Выбрать главу

Младший по чину, напротив, возражал: у него имеется новое распоряжение. Подписанное маршалом Герингом. В соответствии с этим документом пленных летчиков рекомендуется сосредотачивать в специальных пересыльных лагерях для авиаторов, например, при штабе шестого германского воздушного флота, к которому обер-лейтенант прикомандирован.

«Но доктор Геббельс…» — настаивал пехотный капитан.

«Я думаю, доктор Геббельс будет также доволен, если пленный комиссар заговорит, проявит малодушие — что откроет неплохие перспективы для пропаганды. Капитулировавший комиссар, подумайте!»

«Пожалуй. Я не буду мешать Вашей работе. Разумеется, если вы позаботитесь о необходимой гарантийной документации».

«Я обещаю вам это».

Симпатичный капитан еще раз икнул и оставил Неверова, покачивающегося на стуле от боли в руке — в кашу раздроблено запястье, — наедине с обер-лейтенантом Эрихом Утль.

Затворив дверь, обер-лейтенант протянул пленному свой носовой платок и сказал по-русски почти без акцента:

— Возьмите. Скоро вам сделают настоящую перевязку.

Павел обмотал запястье платком, ткань сразу же пропиталась кровью.

— Как комиссар, вы наверняка знаете расположение аэродромов вашего полка, численность самолетов, их виды. Имена командиров. Вот все, что требуется в обмен на вашу жизнь.

«Почему я не проверил карманы перед вылетом?»

— Вы что-то шепчете? — наклонился к летчику безукоризненно вежливый Эрих Утль. — Ну, громче, громче. В противном случае врача не будет.

Он двумя пальцами захватил за кончик платок и сорвал его с раздробленной руки Павла. На дощатый пол закапала кровь. Обер-лейтенант поискал глазами по комнате — бывшей учительской, на пустом книжном шкафу увидел пыльный глобус и рифленый трехгранный уголок логарифмической линейки. Приподнявшись на носках, выдернул линейку, осмотрел ее и резко хлестнул Неверова по левой руке.

.   .   .   .   .   .   .   .   .   .   .   .   .   .   .   .   .   .   .   .

Вечером в избу Евдокии принесли залитого кровью русского летчика и кинули на пол.

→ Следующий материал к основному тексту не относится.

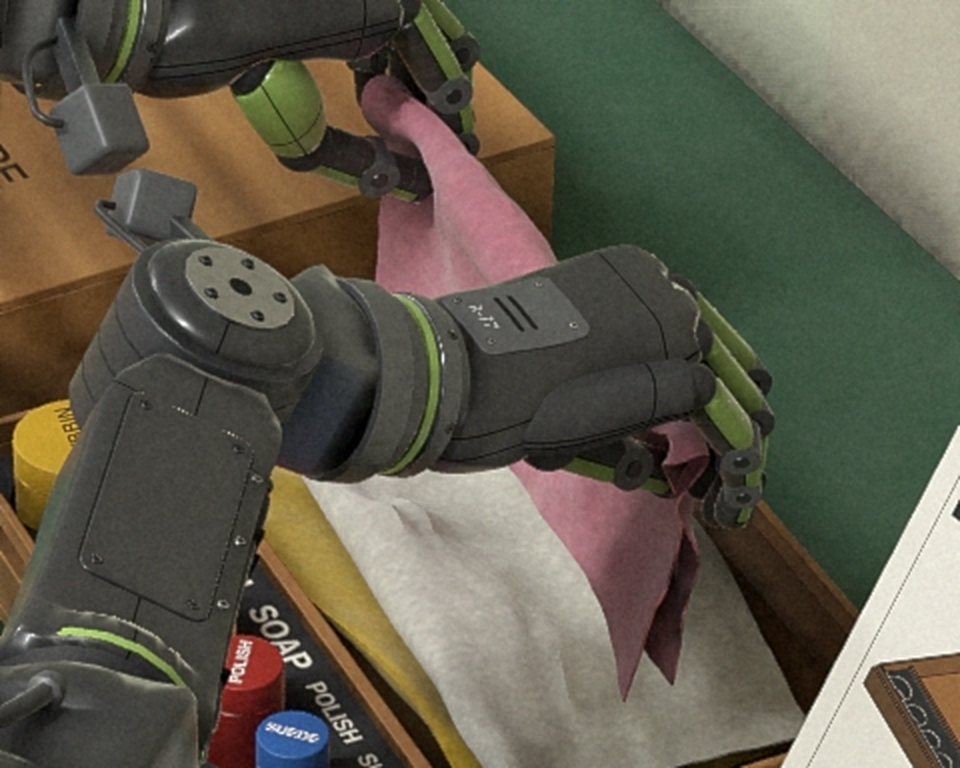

Когда дверь захлопнулась, женщина бросилась к Неверову. Он был без сознания. Левый рукав гимнастерки напрочь оторван, рука — в синяках и кровоподтеках, кисть обернута промасленной бумагой и обмотана шпагатом. Павел бредил. Женщина напоила его, оторвала от простыни чистый лоскут и хотела уже развязать бечевку, но на пороге, пинком раскрыв дверь, появился солдат с автоматом, сказал:

— Найн!

И отшвырнул женщину к стене.

Очнулся Павел от жжения в руке и от дразнящего запаха колбасы. На полу перед ним, у самого лица, были разложены открытые банки с консервами, колбаса (острый чесночный дух), хлеб, высилась бутылка зеленого стекла. Чуть выше — голенища начищенных сапог. Взгляд скользнул по голенищам, потом выше — по галифе, остановился на обращенном вниз внимательном лице Эриха Утль.

«Вот, значит, Сергунька, какие дела. Невеселые у нас с тобой дела».

Заметив, что комиссар открыл глаза, обер-лейтенант сказал:

— Вы мне должны верить, я всегда держу свое слово. Я позабочусь, чтобы вас отправили в Германию и наградили чем-нибудь, например, виллой. Нужно только слегка отвечать на мои вопросы. А пока поешьте.

Здоровой правой рукой Павел опрокинул бутылку.

— Неумно и глупо. Даже комиссару следует быть благоразумным человеком. Ваша игра обрела финал.

Неверов снова закрыл глаза.

Ночью Евдокия принесла хлеб и две картофелины «в мундире». В деревне уже все знали о его молчании. Знал и деревенский ветеринар в лесу. Женщина накормила летчика, и он заснул на топчане, куда она его перетащила.

Утром за Павлом пришла машина, отвезла в штаб, и там летчика допрашивали двое суток. Эриху Утль пришлась по душе линейка.

— У вас в России, — говорил он, похаживая, — издавна наказывали плохих учеников линейкой. Большевики легкомысленно отменили это наказание. Глупое милосердие, оно ни к чему хорошему, как вы можете теперь убедиться, не привело. Мы снова будем возвращать линейку в школу. И первый ученик будете вы.

Он бил его по больной руке, по запястью, по локтю, по предплечью.

— Я буду вас наказывать линейкой до тех пор, пока вы не заговорите. Левую руку затем следует ампутировать. Но правую руку я вам оставлю. Чтобы было чем приветствовать нашего фюрера.